Metode mereka dalam menyusun hadits hampir sama dengan era sebelumnya, yaitu mengumpulkan hadits, atsar Sahabat, dan fatwa Tabi'in dalam satu tema. Bedanya, mereka mengumpulkan tema itu dalam satu bab. Lalu mengumpulkan hadits, atsar, dan fatwa Tabi'in dalam tema lain, dan menempatkannya di bab selanjutnya. Begitulah seterusnya hingga menjadi satu kitab yang memuat beberapa Bab dengan ragam tema. (Abu Zahu, 244).
 

3. Pembukuan Hadits Abad III H

Masa ini adalah masa emas bagi kinerja pembukuan hadits. Di masa ini muncul banyak nama-nama besar. Al-Bukhari (w 256 H), Muslim (w 261 H), Ibnu Majah (w 273 H), Abu Dawud (w 275 H), At-Tirmidzi (w 279 H), dan An-Nasa'i (w 303 H).

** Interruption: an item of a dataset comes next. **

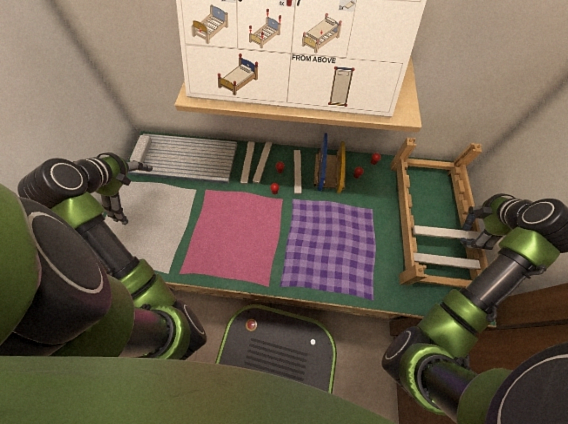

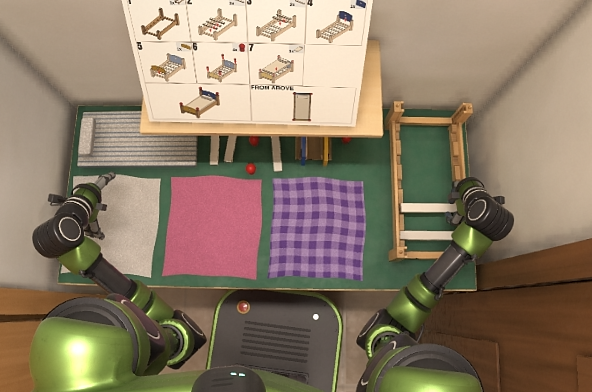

Keenam kitab yang mereka susun, kemudian dijadikan sebagai kitab rujukan bagi ulama setelahnya yang dikenal dengan istilah Al-Kutubus Sittah (6 kitab induk).

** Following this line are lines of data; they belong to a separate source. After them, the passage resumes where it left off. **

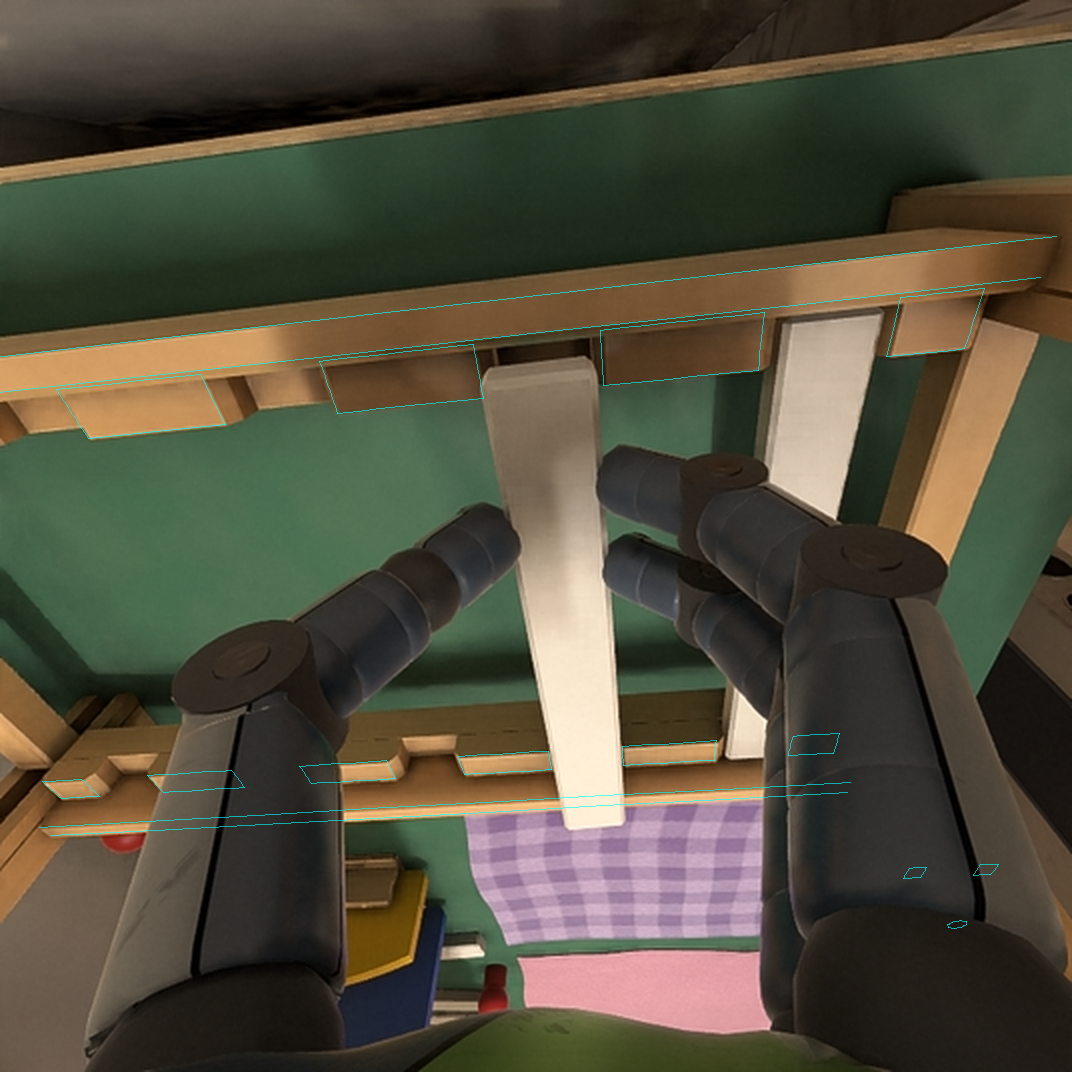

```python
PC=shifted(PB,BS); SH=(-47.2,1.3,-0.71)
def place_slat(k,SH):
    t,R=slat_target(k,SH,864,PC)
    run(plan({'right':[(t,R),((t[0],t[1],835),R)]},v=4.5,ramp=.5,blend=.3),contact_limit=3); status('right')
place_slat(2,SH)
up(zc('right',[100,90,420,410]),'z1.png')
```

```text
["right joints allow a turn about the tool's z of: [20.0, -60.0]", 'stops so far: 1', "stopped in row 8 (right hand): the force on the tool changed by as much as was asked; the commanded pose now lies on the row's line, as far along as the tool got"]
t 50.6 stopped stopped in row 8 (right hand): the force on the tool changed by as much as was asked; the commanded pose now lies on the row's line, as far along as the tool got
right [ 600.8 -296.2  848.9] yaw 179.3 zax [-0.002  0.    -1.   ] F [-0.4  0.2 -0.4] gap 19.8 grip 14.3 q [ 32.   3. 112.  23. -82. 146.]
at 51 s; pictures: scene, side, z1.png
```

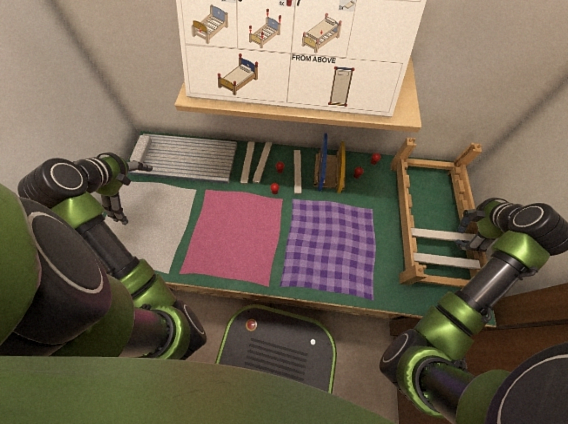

Dalam menyusun kitab hadits, para ulama di masa ini hanya memasukkan hadits-hadits Rasulullah saja, tanpa menyertakan atsar Sahabat dan fatwa Tabi'in. Ada yang hanya mencantumkan hadits-hadits shahih seperti Al-Bukhari dan Muslim. Ada pula yang tidak hanya mencantumkan hadits shahih seperti yang dilakukan oleh empat nama terakhir. 
(Abu Zahu, halaman 263).
 

Mulai fase awal hingga fase ketiga ini, para ulama menyusun kitab hadits dengan menulis hadits-hadits yang mereka dapatkan dari guru-guru mereka melalui lisan, sehingga ketika menyusun kitab, mereka menuliskan apa yang telah mereka hafal.  (Abu Zahu, 423).
 

Dengan berakhirnya fase ketiga ini, proses pembukuan hadits seolah sudah selesai. Karena yang terjadi di masa selanjutnya mayoritas hanya penyempurnaan dari karya-karya di kurun ini dan kurun-kurun sebelumnya. Seperti yang dinarasikan Syekh Muhammad Abu Zahu:
 

وصار العلماء في القرن الرابع وما بعده يجمعون ما تفرق في كتب الأولين أو يختصرونها بحذف الأسانيد أو يقومون بشيء من الترتيب والتهذيب إلى غير ذلك
 

Artinya, "Pada kurun ke IV Hijriah dan seterusnya, yang dilakukan para ulama adalah mengumpulkan hadits-hadits yang tercecer di kitab-kitab ulama terdahulu, atau merangkum kitab-kitab tersebut dengan membuang sanadnya, atau menyusun dan menyempurnakan kitab-kitab tersebut, dan lain sebagainya." (Abu Zahu, 423). Wallahu a'lam.
 

Ustadz Rif'an Haqiqi, Pengajar di Pondok Pesantren Ash-Shiddiqiyyah Berjan Purworejo.